My parents were able to see the kids, we enjoyed some warmish weather, and I slept and relaxed more than usual. All of that makes for a successful trip, in my book, at least.

At the airport on the way to Florida, though, I noticed that Gabe was limping. I thought it odd, but that kid trips on air, so I didn't think much of it. Saturday that limp was a little worse, and Sunday it was worse still. He's been running around with his cousins and swimming up a storm, and I wasn't worried, but a call to his pediatrician sent us to the ER because she said it wasn't impossible for a toddler to run around with a broken foot. The doctors in the ER apparently suspected some terrible things (like cancer, although they didn't tell us that until later) and ordered all kinds of tests, like x-rays, bloodwork, ivs. All traumatizing to a two year old, and his mom as well.
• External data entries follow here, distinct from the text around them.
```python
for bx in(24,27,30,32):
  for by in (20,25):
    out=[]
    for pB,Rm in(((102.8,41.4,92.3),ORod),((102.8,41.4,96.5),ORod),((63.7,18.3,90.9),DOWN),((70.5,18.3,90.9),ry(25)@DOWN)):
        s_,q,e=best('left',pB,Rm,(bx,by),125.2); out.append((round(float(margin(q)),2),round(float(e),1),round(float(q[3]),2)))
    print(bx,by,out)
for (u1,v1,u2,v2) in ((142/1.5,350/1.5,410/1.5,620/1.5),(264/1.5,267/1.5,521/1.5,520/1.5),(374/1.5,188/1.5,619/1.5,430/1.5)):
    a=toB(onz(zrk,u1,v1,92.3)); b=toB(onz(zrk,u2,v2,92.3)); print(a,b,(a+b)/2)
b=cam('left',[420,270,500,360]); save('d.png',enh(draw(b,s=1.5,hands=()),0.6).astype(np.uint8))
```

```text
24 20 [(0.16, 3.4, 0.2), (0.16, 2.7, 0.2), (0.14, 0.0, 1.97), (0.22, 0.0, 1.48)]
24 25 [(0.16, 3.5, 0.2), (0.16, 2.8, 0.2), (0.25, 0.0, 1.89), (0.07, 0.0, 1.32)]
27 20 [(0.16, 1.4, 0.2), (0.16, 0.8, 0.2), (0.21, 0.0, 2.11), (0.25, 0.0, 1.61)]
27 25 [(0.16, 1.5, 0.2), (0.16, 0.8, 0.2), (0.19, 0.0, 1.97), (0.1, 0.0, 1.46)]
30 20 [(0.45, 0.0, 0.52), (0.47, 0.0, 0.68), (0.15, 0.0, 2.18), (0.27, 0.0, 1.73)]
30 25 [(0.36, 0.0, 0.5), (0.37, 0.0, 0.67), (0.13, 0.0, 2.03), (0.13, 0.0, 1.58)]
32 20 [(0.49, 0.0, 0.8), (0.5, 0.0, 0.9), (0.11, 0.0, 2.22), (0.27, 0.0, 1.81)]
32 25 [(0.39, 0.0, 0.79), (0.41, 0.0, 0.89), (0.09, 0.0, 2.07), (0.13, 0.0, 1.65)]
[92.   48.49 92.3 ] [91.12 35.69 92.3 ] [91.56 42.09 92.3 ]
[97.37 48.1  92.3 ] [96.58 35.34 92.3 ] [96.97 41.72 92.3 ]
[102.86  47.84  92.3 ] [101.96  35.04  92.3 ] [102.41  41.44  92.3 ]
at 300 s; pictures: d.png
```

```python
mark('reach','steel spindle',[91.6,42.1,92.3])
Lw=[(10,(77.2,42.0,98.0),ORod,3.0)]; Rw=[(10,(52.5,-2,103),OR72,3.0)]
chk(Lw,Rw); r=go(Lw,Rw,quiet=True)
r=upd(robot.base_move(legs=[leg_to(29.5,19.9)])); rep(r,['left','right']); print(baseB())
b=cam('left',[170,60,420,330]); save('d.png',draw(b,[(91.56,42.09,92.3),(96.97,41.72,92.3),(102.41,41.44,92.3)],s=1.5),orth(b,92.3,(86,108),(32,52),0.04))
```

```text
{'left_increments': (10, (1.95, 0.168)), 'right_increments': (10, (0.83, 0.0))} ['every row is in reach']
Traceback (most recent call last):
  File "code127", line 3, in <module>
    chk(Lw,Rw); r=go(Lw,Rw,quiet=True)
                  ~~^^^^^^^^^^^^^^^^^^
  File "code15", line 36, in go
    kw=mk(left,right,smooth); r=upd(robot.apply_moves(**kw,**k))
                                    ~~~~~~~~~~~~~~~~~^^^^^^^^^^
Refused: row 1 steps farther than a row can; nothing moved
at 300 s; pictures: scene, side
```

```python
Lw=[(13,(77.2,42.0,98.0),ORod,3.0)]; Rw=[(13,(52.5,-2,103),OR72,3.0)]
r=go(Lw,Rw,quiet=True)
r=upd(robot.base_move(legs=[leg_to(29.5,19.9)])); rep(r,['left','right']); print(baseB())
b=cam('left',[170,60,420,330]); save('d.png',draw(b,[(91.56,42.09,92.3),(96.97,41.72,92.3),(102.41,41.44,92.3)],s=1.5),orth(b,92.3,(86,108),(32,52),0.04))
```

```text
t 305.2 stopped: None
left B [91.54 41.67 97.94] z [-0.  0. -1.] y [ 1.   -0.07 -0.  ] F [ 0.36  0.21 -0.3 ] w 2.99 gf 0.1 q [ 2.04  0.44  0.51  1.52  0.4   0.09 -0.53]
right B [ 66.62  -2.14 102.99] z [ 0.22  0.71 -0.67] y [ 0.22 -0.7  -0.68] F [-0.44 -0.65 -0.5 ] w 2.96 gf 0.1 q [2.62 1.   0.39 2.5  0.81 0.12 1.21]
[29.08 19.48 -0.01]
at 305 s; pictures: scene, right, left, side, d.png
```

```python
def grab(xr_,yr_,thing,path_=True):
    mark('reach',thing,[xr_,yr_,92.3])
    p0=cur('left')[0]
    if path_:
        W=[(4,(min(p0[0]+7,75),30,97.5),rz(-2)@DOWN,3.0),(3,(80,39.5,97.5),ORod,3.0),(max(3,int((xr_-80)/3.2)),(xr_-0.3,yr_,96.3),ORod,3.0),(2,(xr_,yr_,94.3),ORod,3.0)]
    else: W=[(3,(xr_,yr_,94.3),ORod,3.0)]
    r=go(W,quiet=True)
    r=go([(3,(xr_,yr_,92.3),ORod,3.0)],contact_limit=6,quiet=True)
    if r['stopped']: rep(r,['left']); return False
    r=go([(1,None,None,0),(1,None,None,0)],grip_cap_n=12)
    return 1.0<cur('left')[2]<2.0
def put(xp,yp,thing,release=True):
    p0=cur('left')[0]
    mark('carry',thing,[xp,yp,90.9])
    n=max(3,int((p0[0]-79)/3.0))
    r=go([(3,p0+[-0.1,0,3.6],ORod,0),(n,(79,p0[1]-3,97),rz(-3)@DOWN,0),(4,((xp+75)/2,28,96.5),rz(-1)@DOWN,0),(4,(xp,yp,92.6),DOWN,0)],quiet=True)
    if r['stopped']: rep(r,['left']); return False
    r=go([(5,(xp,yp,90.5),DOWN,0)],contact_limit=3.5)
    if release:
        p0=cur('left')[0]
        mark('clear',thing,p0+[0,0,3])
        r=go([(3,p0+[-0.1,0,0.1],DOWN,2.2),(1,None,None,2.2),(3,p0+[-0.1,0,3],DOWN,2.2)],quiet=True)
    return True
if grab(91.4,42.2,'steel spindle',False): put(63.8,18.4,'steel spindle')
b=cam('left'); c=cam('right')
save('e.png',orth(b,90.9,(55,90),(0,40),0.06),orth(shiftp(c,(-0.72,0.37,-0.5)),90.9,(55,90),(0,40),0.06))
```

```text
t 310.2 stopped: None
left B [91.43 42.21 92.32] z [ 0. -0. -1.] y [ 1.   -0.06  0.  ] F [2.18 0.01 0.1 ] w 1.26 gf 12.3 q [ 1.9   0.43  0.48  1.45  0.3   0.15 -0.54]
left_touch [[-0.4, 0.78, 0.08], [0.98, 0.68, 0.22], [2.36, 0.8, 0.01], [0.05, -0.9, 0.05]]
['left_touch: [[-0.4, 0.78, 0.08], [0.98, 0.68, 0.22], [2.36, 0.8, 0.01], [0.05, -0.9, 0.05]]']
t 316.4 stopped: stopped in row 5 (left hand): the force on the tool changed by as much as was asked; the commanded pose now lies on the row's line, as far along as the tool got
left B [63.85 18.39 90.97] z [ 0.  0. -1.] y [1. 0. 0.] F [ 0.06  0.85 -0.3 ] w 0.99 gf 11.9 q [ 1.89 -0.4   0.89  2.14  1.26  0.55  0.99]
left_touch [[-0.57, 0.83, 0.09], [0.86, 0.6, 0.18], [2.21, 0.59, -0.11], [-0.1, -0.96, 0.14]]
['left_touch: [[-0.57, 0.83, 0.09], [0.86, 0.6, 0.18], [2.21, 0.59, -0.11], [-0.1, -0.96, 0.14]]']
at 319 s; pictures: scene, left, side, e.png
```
In the end, we didn't find anything, and the final diagnosis is a virus (that same coughing virus) that is settling in his joints and causing pain. I'll admit that my diagnosis is that he hurt his foot or ankle and hasn't been resting it, but I'm just the mom. What do I know?

For the rest of this week, we'll be enjoying the warm Florida weather and praying for no subsequent trips to the ER. We have high standards around here, as you can see. I might also throw in some sleeping through the night for myself, but I won't hold my breath.

I hope all of you great holiday celebrations, whatever those might be!